In May, after Wilson had left the territory and moved to Texas, Maureen Rabsatt-Cullar, another officer of V.I. Youth Games Inc., stepped in to keep the games going, Williams-Felix said.
"We tried to inform Mrs. Cullar we couldn’t go on with it, because we didn’t have any money," Williams-Felix said. "But Mrs. Cullar wasn’t listening."
Rabsatt-Cullar, who is on the staff of Senate President Vargrave Richards on St. Thomas, couldn’t be reached for comment Friday.
On Wednesday, she had blamed lack of funding from the government and the private sector for the difficulties. "Unfortunately the support we received from the community wasn’t what we hoped it would be," she said then.
Following the opening ceremony debacle, Richards stepped in to garner community contributions and arrange transportation to keep the games from stopping altogether.
In addition to Richards, Williams-Felix, V.I. Olympic Committee president Hans Lawaetz and a host of other volunteers pulled together the support needed to keep the event going.
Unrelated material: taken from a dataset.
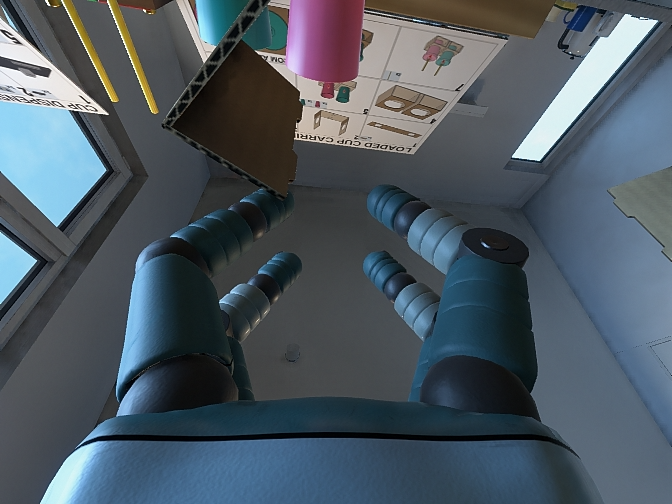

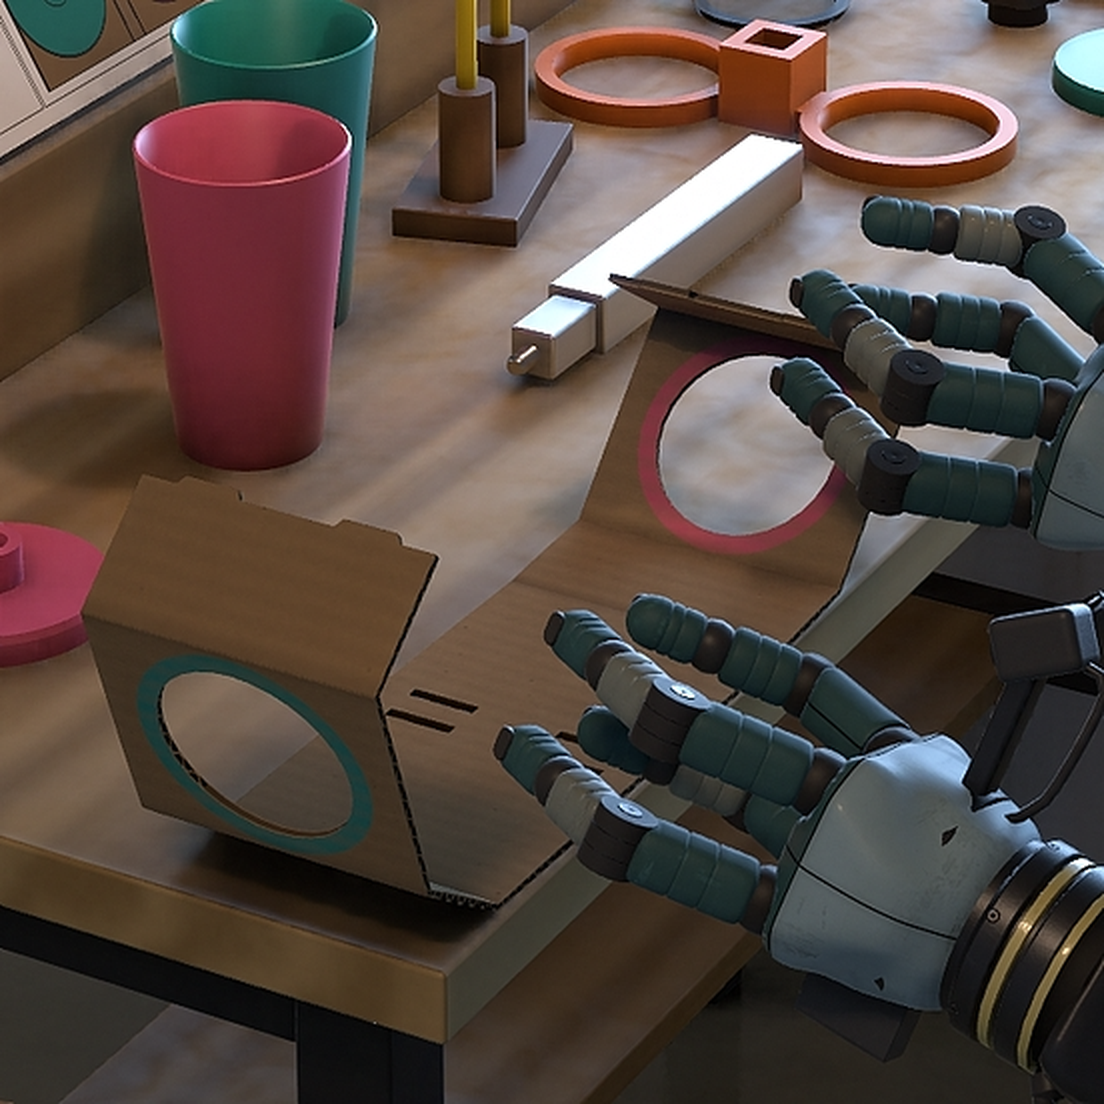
Young athletes from Birmingham, Ala.; Newark, N.J.; Washington, D.C.; Boston, Mass; and Columbia, S.C., are taking part. Events in basketball, volleyball, tennis, golf, track and field, swimming, bowling and in an academic quiz bowl have begun at various venues across St. Croix.
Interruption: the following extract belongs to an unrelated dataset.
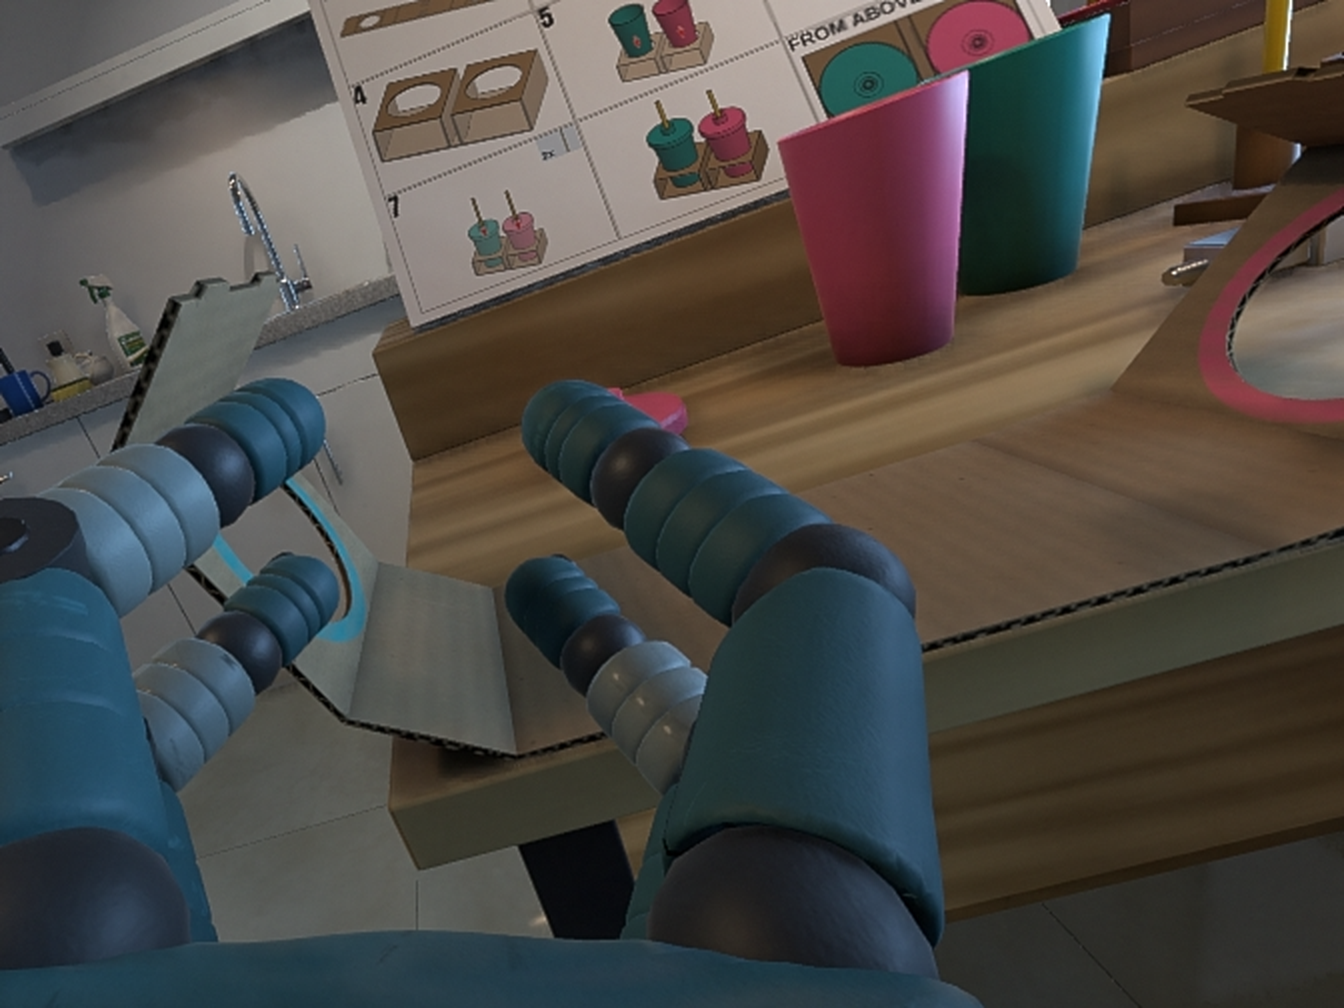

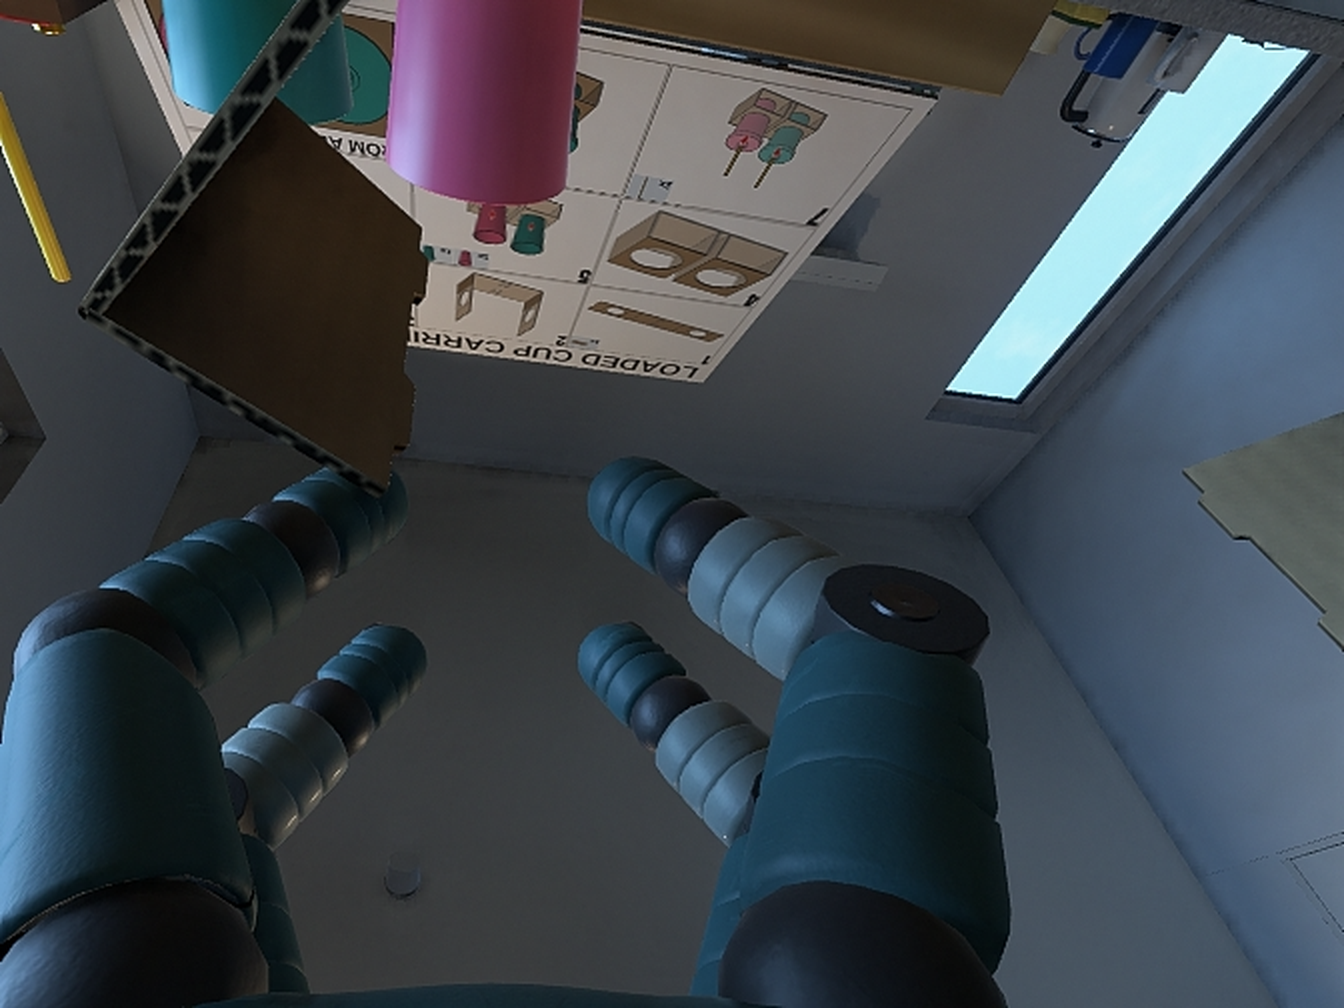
The biggest obstacle, Lawaetz said, was transportation. By Thursday, Vitran buses and others from Abramson Enterprises had been pressed into service. The Birmingham team had booked its own vans before leaving Alabama, according to team assistant track coach William Ray. As for the organizational disarray, Ray was forgiving. "After the first day, almost everything was in line," he said.
Williams-Felix, though, was anything but forgiving. She charged that Richards had known about the event a year ago, so his last-minute intervention was nothing more than an effort to save face. "He’s trying to act pure now because of the mess his executive director, Maureen Cullar, started," she said.
Other government officials were aware of the plans a year ago, too. Then-Tourism Commissioner-designate Michael Bornn announced at the time that the deparment would lend its support to the event by providing marketing and promotional assistance. In October, Gov. Charles W. Turnbull withdrew Bornn's nomination. On Friday, neither Tourism Commissioner Rafael Jackson, who was sworn into office just a week ago, nor his assistant commissioner for St. Croix, Pamela Richards, could be reached for comment.
Williams-Felix said the $2,300 needed for awards at the end of the games has yet to be found. "They don’t have awards because they don’t have any money," she said.